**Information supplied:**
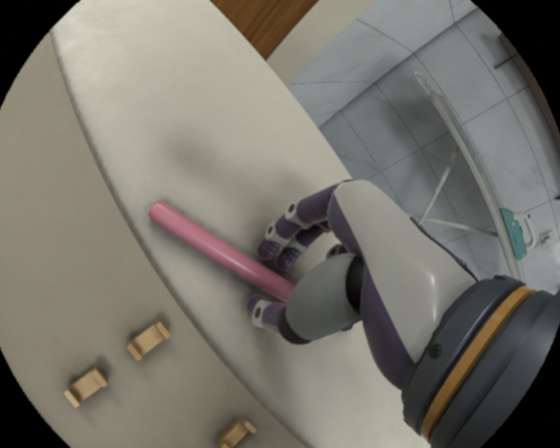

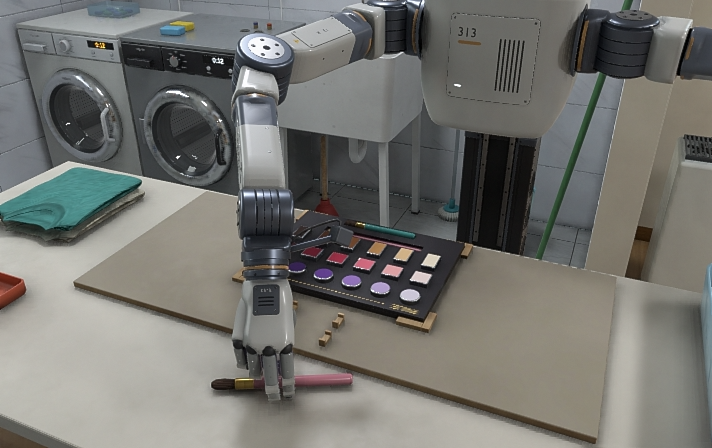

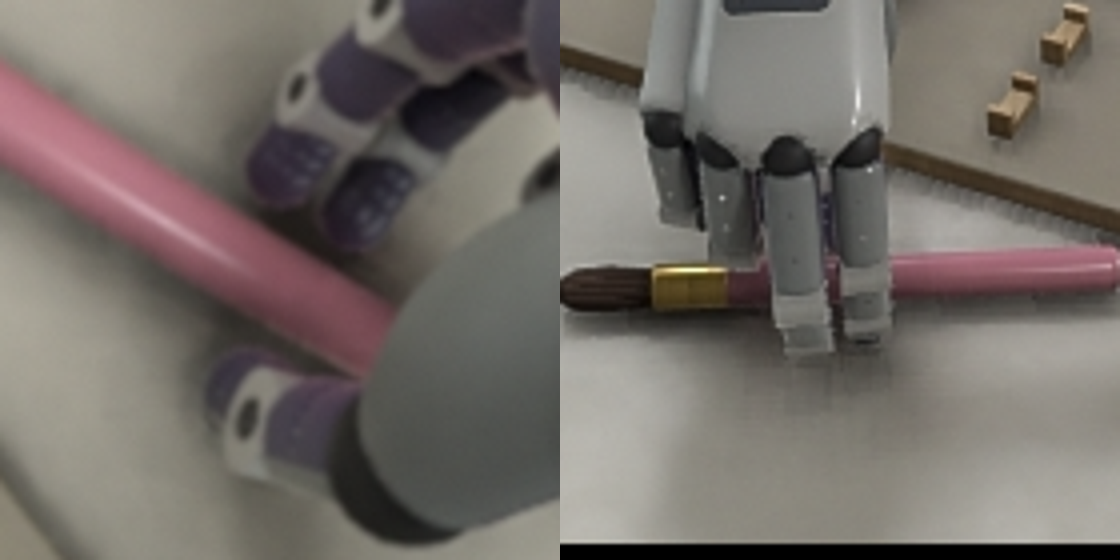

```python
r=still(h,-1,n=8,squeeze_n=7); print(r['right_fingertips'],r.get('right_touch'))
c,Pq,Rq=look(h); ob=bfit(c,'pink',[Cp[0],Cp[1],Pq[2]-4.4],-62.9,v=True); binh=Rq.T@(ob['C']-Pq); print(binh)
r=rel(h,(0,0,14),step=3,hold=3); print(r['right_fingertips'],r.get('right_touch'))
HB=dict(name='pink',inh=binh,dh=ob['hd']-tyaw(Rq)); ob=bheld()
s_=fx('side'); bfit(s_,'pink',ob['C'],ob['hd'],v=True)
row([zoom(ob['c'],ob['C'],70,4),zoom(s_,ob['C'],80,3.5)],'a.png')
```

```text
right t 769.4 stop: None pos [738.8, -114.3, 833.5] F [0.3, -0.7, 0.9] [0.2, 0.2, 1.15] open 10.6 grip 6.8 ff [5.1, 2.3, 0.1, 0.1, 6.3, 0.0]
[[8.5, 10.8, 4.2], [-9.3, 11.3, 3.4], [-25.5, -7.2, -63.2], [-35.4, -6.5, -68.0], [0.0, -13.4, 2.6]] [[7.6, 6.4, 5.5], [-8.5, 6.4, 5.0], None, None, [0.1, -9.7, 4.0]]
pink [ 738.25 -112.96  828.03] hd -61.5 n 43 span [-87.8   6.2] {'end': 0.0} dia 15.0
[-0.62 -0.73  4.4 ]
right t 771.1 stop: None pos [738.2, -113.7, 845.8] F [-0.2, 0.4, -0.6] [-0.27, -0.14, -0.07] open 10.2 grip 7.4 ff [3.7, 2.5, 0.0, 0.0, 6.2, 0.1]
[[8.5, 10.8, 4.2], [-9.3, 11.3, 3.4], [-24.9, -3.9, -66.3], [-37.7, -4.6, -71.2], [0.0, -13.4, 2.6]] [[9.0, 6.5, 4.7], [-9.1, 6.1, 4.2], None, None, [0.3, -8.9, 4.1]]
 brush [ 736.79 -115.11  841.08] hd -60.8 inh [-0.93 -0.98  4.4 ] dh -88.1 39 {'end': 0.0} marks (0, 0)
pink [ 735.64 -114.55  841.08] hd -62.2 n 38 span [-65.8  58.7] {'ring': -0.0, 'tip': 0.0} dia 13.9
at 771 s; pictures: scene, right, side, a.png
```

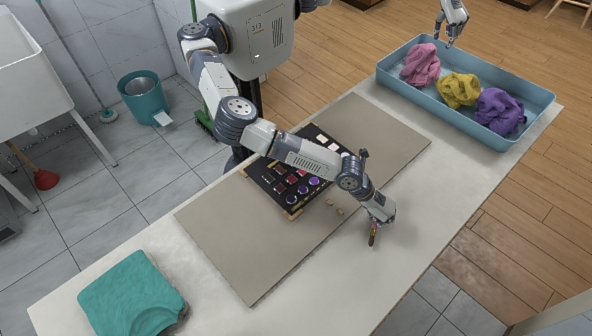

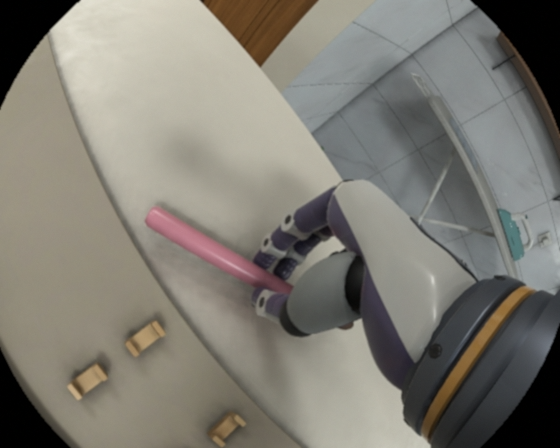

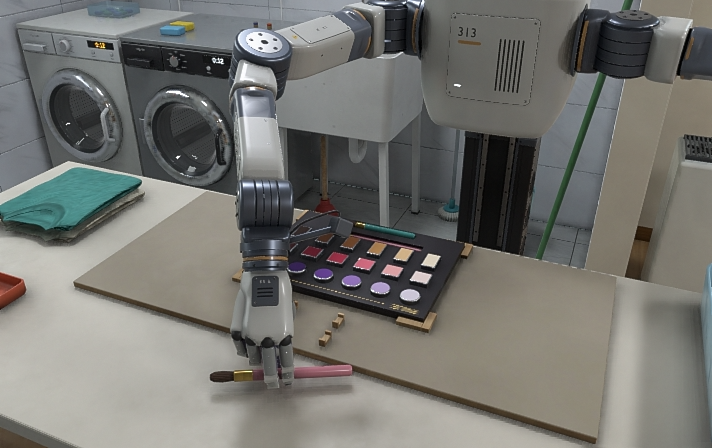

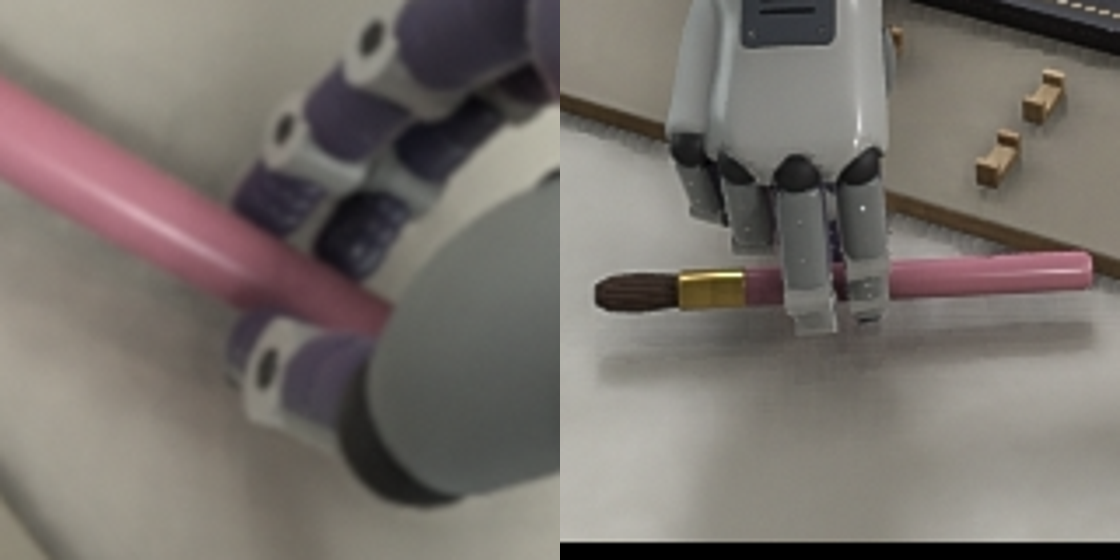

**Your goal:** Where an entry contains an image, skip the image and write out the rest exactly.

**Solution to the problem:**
```python
r=still(h,-1,n=8,squeeze_n=7); print(r['right_fingertips'],r.get('right_touch'))
c,Pq,Rq=look(h); ob=bfit(c,'pink',[Cp[0],Cp[1],Pq[2]-4.4],-62.9,v=True); binh=Rq.T@(ob['C']-Pq); print(binh)
r=rel(h,(0,0,14),step=3,hold=3); print(r['right_fingertips'],r.get('right_touch'))
HB=dict(name='pink',inh=binh,dh=ob['hd']-tyaw(Rq)); ob=bheld()
s_=fx('side'); bfit(s_,'pink',ob['C'],ob['hd'],v=True)
row([zoom(ob['c'],ob['C'],70,4),zoom(s_,ob['C'],80,3.5)],'a.png')
```

```text
right t 769.4 stop: None pos [738.8, -114.3, 833.5] F [0.3, -0.7, 0.9] [0.2, 0.2, 1.15] open 10.6 grip 6.8 ff [5.1, 2.3, 0.1, 0.1, 6.3, 0.0]
[[8.5, 10.8, 4.2], [-9.3, 11.3, 3.4], [-25.5, -7.2, -63.2], [-35.4, -6.5, -68.0], [0.0, -13.4, 2.6]] [[7.6, 6.4, 5.5], [-8.5, 6.4, 5.0], None, None, [0.1, -9.7, 4.0]]
pink [ 738.25 -112.96  828.03] hd -61.5 n 43 span [-87.8   6.2] {'end': 0.0} dia 15.0
[-0.62 -0.73  4.4 ]
right t 771.1 stop: None pos [738.2, -113.7, 845.8] F [-0.2, 0.4, -0.6] [-0.27, -0.14, -0.07] open 10.2 grip 7.4 ff [3.7, 2.5, 0.0, 0.0, 6.2, 0.1]
[[8.5, 10.8, 4.2], [-9.3, 11.3, 3.4], [-24.9, -3.9, -66.3], [-37.7, -4.6, -71.2], [0.0, -13.4, 2.6]] [[9.0, 6.5, 4.7], [-9.1, 6.1, 4.2], None, None, [0.3, -8.9, 4.1]]
 brush [ 736.79 -115.11  841.08] hd -60.8 inh [-0.93 -0.98  4.4 ] dh -88.1 39 {'end': 0.0} marks (0, 0)
pink [ 735.64 -114.55  841.08] hd -62.2 n 38 span [-65.8  58.7] {'ring': -0.0, 'tip': 0.0} dia 13.9
at 771 s; pictures: scene, right, side, a.png
```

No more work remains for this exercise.